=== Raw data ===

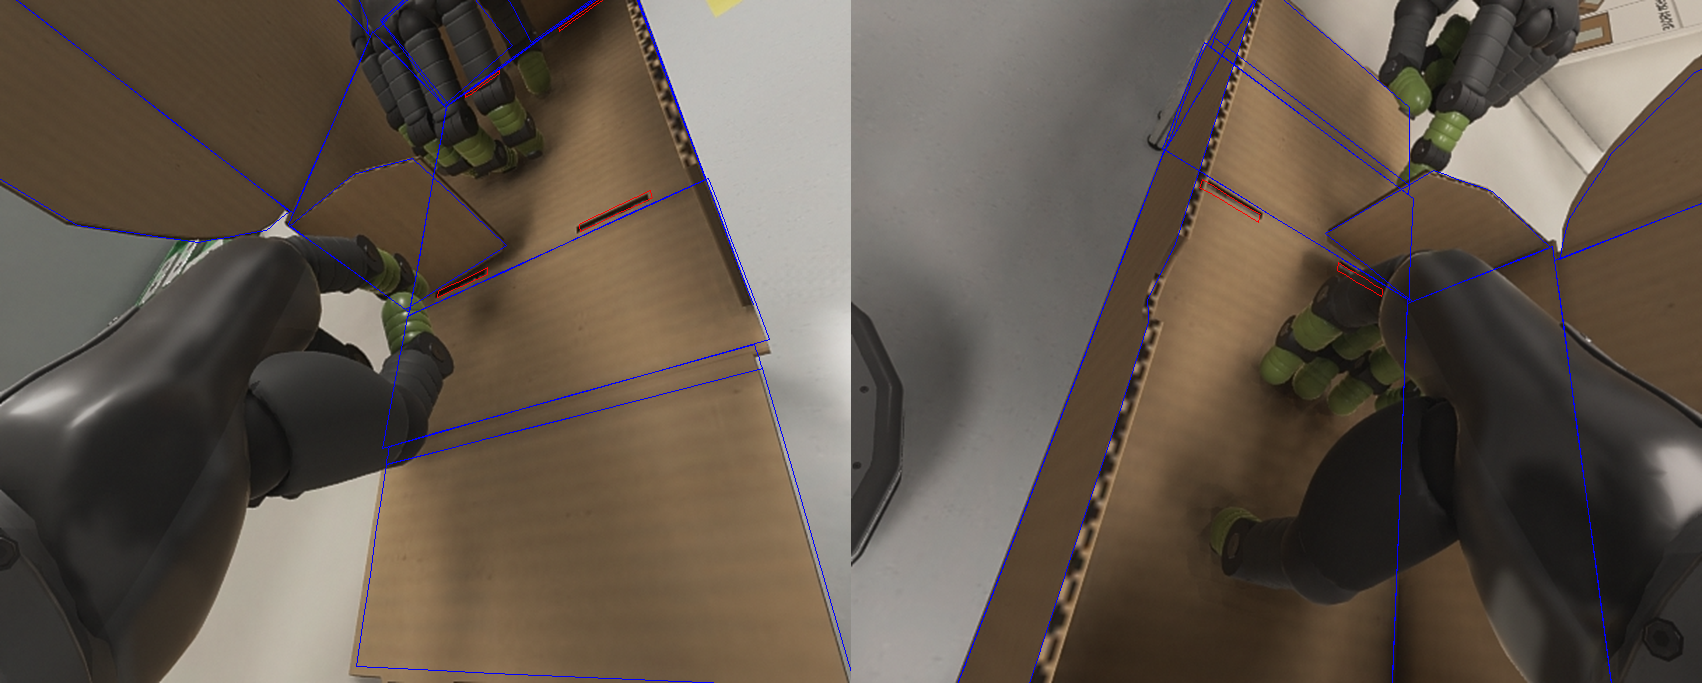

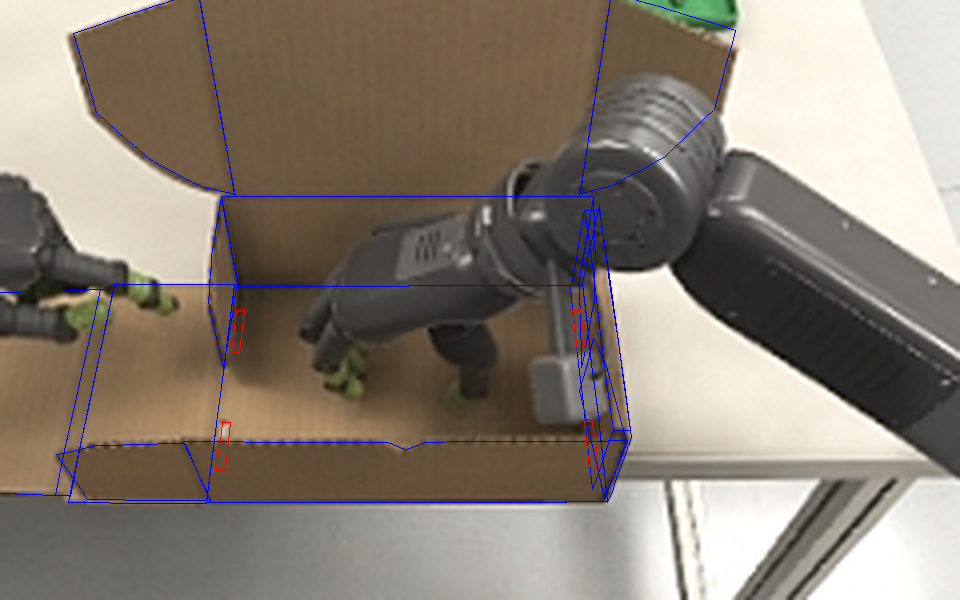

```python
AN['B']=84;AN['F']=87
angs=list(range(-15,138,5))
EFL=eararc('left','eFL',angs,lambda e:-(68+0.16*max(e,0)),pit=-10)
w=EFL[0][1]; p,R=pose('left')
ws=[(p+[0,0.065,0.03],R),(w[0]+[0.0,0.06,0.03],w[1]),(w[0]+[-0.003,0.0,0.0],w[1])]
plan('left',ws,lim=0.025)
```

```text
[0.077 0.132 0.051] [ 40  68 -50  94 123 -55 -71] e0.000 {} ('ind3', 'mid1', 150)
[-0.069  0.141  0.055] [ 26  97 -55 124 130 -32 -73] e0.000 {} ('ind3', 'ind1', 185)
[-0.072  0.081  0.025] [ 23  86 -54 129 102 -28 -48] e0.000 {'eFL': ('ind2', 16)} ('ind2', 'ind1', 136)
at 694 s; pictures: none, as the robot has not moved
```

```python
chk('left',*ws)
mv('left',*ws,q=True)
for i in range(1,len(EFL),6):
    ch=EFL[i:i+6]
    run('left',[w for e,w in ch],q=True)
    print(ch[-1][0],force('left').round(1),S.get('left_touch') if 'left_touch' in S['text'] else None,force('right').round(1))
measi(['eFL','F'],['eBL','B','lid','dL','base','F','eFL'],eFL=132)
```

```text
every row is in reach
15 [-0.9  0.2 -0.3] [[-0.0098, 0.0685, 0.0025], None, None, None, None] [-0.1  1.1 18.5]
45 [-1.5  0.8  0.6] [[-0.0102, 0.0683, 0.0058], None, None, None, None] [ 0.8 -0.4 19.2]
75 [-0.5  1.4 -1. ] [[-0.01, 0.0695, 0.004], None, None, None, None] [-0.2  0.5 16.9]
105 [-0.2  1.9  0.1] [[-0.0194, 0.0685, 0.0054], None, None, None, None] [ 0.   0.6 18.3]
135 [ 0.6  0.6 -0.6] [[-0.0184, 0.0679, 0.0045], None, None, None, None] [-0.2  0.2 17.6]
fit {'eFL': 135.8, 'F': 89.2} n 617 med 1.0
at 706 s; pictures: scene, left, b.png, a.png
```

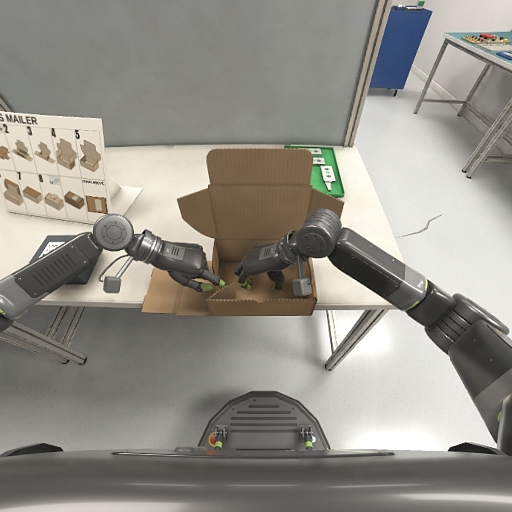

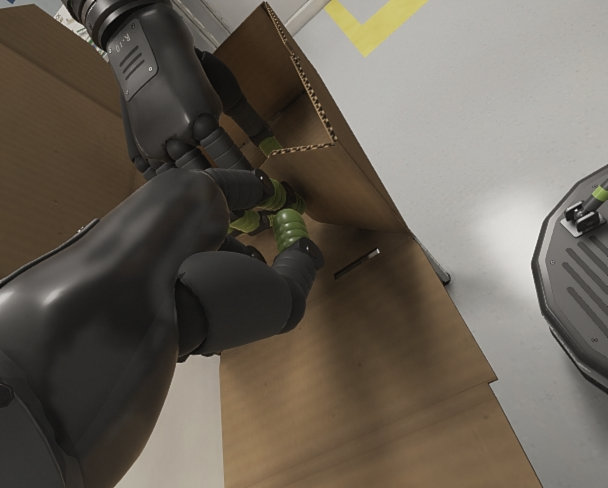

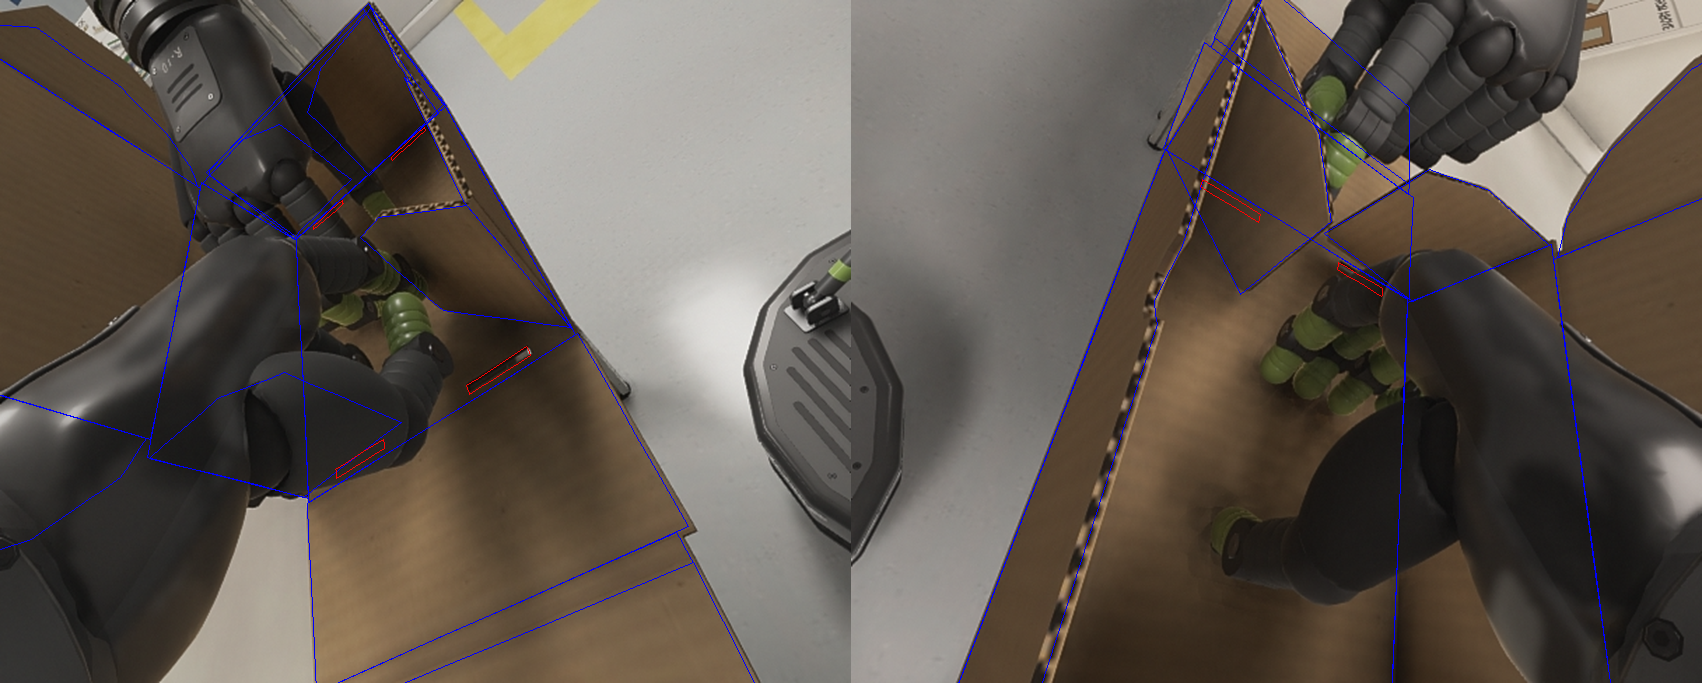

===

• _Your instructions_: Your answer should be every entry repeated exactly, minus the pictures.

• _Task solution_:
```python
AN['B']=84;AN['F']=87
angs=list(range(-15,138,5))
EFL=eararc('left','eFL',angs,lambda e:-(68+0.16*max(e,0)),pit=-10)
w=EFL[0][1]; p,R=pose('left')
ws=[(p+[0,0.065,0.03],R),(w[0]+[0.0,0.06,0.03],w[1]),(w[0]+[-0.003,0.0,0.0],w[1])]
plan('left',ws,lim=0.025)
```

```text
[0.077 0.132 0.051] [ 40  68 -50  94 123 -55 -71] e0.000 {} ('ind3', 'mid1', 150)
[-0.069  0.141  0.055] [ 26  97 -55 124 130 -32 -73] e0.000 {} ('ind3', 'ind1', 185)
[-0.072  0.081  0.025] [ 23  86 -54 129 102 -28 -48] e0.000 {'eFL': ('ind2', 16)} ('ind2', 'ind1', 136)
at 694 s; pictures: none, as the robot has not moved
```

```python
chk('left',*ws)
mv('left',*ws,q=True)
for i in range(1,len(EFL),6):
    ch=EFL[i:i+6]
    run('left',[w for e,w in ch],q=True)
    print(ch[-1][0],force('left').round(1),S.get('left_touch') if 'left_touch' in S['text'] else None,force('right').round(1))
measi(['eFL','F'],['eBL','B','lid','dL','base','F','eFL'],eFL=132)
```

```text
every row is in reach
15 [-0.9  0.2 -0.3] [[-0.0098, 0.0685, 0.0025], None, None, None, None] [-0.1  1.1 18.5]
45 [-1.5  0.8  0.6] [[-0.0102, 0.0683, 0.0058], None, None, None, None] [ 0.8 -0.4 19.2]
75 [-0.5  1.4 -1. ] [[-0.01, 0.0695, 0.004], None, None, None, None] [-0.2  0.5 16.9]
105 [-0.2  1.9  0.1] [[-0.0194, 0.0685, 0.0054], None, None, None, None] [ 0.   0.6 18.3]
135 [ 0.6  0.6 -0.6] [[-0.0184, 0.0679, 0.0045], None, None, None, None] [-0.2  0.2 17.6]
fit {'eFL': 135.8, 'F': 89.2} n 617 med 1.0
at 706 s; pictures: scene, left, b.png, a.png
```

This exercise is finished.